N9NE and Out: After Months of Debate, the Pricey Steakhouse in Victory Park Figured It Had "Contributed Enough"
Hampton says N9NE Group has spent several months trying to decide whether to shut down or solider on in Victory Park. He says the owners considered closing last fall, but waited to see if Dallas Mavericks and Dallas Stars crowds could bolster receipts. But, in the end, that just wasn't enough.

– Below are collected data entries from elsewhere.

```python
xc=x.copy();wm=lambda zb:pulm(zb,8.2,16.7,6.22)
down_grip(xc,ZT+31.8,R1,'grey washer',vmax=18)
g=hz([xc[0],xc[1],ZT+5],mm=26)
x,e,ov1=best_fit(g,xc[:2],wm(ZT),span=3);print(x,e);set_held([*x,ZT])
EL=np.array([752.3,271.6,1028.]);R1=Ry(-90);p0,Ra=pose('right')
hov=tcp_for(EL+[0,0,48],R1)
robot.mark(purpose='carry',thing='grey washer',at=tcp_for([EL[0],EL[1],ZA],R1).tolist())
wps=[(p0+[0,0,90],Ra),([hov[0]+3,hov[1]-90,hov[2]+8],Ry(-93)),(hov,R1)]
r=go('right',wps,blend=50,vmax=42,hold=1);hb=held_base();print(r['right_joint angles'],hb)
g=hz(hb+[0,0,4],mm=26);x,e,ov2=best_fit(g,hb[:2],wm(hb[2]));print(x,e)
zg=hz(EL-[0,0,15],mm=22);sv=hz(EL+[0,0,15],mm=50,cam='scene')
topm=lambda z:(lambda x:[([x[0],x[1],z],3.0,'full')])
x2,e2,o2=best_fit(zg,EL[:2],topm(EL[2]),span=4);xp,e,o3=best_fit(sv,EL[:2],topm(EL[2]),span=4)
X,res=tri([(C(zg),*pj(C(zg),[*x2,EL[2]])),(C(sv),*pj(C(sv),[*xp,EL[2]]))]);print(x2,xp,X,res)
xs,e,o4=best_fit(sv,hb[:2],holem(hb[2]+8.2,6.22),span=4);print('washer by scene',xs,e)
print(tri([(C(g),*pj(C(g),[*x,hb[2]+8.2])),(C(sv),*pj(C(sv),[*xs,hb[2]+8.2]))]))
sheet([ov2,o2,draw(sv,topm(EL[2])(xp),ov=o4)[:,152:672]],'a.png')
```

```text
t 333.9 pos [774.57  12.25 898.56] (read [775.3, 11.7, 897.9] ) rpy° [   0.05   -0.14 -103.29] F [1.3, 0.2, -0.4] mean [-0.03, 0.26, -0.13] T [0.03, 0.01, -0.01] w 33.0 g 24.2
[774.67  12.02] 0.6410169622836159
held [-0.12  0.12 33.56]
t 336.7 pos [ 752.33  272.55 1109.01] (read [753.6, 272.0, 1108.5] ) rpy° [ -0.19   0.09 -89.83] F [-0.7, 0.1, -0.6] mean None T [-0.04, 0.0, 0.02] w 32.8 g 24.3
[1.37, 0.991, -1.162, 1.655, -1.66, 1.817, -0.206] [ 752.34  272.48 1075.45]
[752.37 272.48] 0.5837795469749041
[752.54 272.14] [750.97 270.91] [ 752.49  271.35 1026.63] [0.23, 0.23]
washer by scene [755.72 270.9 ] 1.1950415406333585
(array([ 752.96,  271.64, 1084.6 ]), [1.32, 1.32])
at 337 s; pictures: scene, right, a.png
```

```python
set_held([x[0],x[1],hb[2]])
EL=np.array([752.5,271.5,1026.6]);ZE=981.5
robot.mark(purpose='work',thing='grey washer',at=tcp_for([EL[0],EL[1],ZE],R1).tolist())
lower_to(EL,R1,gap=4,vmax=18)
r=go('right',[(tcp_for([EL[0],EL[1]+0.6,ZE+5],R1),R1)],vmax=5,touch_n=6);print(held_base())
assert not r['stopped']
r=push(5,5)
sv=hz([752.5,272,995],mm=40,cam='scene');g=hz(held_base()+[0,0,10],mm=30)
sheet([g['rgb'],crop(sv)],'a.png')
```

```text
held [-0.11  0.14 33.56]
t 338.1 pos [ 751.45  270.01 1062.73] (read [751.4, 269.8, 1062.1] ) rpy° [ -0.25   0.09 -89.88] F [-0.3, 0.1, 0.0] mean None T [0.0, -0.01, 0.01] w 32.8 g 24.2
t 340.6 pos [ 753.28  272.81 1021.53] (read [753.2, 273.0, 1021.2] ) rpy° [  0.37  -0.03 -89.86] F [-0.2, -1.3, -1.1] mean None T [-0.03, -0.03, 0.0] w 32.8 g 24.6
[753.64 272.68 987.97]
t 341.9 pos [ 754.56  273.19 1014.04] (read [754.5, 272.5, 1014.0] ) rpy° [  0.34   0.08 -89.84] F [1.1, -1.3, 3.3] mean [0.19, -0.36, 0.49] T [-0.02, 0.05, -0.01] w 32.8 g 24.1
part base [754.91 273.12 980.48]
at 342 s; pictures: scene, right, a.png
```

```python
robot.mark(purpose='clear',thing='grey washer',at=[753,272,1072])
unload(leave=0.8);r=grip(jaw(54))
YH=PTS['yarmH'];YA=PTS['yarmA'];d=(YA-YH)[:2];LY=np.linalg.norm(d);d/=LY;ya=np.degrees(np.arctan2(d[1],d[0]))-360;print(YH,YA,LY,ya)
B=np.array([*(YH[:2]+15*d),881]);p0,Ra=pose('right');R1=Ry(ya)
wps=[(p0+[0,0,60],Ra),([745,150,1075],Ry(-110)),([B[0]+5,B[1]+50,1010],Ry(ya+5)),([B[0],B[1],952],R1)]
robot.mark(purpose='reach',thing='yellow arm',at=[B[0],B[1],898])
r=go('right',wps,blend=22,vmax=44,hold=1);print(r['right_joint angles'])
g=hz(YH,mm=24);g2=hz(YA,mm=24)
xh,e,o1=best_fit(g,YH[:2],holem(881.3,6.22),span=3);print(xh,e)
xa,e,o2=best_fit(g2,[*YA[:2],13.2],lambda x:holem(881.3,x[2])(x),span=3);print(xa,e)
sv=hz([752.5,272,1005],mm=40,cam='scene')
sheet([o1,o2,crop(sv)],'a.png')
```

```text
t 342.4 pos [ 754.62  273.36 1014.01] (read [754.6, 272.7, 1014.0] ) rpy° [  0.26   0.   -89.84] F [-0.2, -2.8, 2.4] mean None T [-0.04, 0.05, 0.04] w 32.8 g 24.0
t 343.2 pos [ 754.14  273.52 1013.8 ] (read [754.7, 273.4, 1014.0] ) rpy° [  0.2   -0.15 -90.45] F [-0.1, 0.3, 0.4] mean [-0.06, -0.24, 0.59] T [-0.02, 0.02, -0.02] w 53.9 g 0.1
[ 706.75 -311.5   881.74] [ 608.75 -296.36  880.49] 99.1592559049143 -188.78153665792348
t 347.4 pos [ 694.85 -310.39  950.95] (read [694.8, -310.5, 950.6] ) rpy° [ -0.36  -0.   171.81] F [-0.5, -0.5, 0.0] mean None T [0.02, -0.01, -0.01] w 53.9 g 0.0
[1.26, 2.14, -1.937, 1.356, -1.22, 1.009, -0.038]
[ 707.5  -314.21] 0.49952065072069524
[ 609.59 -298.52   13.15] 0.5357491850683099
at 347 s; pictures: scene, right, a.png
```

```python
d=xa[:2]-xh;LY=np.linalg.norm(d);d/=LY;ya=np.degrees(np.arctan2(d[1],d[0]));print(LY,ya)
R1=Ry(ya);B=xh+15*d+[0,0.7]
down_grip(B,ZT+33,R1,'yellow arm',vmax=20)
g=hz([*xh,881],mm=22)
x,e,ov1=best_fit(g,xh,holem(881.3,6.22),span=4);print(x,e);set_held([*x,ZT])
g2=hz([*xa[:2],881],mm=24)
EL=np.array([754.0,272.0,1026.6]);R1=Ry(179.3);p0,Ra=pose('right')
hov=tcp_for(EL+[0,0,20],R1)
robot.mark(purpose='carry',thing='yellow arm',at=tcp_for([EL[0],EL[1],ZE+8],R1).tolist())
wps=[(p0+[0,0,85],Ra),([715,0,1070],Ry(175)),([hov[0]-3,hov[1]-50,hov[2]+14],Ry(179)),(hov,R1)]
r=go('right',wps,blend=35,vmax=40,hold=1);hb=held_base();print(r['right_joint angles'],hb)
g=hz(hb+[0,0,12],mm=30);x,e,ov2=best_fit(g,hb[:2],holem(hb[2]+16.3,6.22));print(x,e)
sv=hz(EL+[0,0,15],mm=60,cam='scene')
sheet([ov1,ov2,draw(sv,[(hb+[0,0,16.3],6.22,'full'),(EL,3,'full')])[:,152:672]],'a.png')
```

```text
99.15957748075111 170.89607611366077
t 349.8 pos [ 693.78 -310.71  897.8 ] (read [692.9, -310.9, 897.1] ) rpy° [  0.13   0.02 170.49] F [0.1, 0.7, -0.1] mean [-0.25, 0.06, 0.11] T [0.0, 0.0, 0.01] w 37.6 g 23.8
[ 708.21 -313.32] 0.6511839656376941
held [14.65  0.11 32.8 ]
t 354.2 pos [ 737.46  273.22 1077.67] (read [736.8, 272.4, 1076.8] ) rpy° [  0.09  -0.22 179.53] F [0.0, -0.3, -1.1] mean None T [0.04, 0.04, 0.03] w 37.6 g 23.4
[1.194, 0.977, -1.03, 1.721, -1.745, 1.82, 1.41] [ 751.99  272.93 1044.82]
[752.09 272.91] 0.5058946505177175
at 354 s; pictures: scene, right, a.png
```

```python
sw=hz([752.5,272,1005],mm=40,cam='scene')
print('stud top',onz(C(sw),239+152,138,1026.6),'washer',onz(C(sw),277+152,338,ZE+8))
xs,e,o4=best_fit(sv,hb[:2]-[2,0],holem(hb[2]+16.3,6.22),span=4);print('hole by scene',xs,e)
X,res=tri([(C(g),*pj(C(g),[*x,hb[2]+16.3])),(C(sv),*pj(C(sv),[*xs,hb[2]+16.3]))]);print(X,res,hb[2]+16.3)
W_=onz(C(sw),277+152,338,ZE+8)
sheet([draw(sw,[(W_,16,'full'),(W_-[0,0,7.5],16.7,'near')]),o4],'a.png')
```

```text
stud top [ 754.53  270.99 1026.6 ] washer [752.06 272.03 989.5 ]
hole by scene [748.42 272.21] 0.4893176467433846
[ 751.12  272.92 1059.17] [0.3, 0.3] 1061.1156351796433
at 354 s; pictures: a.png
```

"We contributed enough," he says. "We've been very ambitious about how long we left this open, and we gave it more time than most restaurant groups would have. All of us wanted to see this work out. Then, all of the sudden, the economy in the last four months went south. And, being realistic, people are having a hard time paying rent, and they're rolling back on the luxurious things in life. I see that happening with my friends. We're in a super-premium category and have to deal with the economy like everyone else."
Hampton is hesitant to be too critical of Victory Park or Ross Perot Jr.'s Hillwood, which developed and owns the property. After all, he says, the group still has Ghostbar in the W Hotel, and "it's one of the greatest nightclubs in the history of the city still doing its thing. I'm reminding myself of that hour by hour." He says that come Monday, he will announce "six months' worth of artists" coming to Ghostbar, "so people can see what we've got." And, he says, "We've still got two great locations in Chicgo and Las Vegas, so we're lucky."
Closing N9NE's Dallas location "was not an easy decision," he says. "Not at all. We invested in a neighborhood, and all of us would say we're still waiting to see that neighborhood succeed one day. What it ends up being 10 years from now, who knows. But the market couldn't support it, and we didn't see the support. ... Believe me, if we were making real money, we wouldn't be doing this."
But N9NE's shuttering isn't the only bit of news to emerge today: Matt Pulle and I spent the better part of the morning making calls concerning N9NE's demise, and one of the first he placed was to Elise Mikus, who, according to this cached Hillwood Web site, was in charge of "retail opportunities" at Victory Park. When Pulle started working on his story, he was told by city officials that he needed to talk to Mikus. That's because she was the person who dealt with the City of Dallas concerning Victory Park planning matters. Mikus was, in fact, the person Victory Park restaurant owners would go to when they had to deal with the city concerning, oh, things like parking issues.
But an updated Victory Park contact list doesn't contain her name, and Pulle was indeed told this morning that Mikus, a VP of development, no longer works for Hillwood. Several Hillwood executives and spokespersons contacted by Unfair Park today have not returned our many messages. A voicemail was also left at Mikus's home.
It's unclear why Mikus, who's also an attorney, is no longer with Hillwood. Sources told Matt that Mikus was good when dealing with shopping centers, but that she didn't have substantial experience in urban mixed-use development, which helped contribute to the current state of affairs down there. Indeed, another Victory tenant, home-decor store Haven, announced this week that it's moving to the West Village.
Alas, in related news, Ross Perot Jr. says Texas is the best place to wait out this recession. Because "Texans have always been around these big cycles ... we're very aggressive and very positive, and that's not going to change."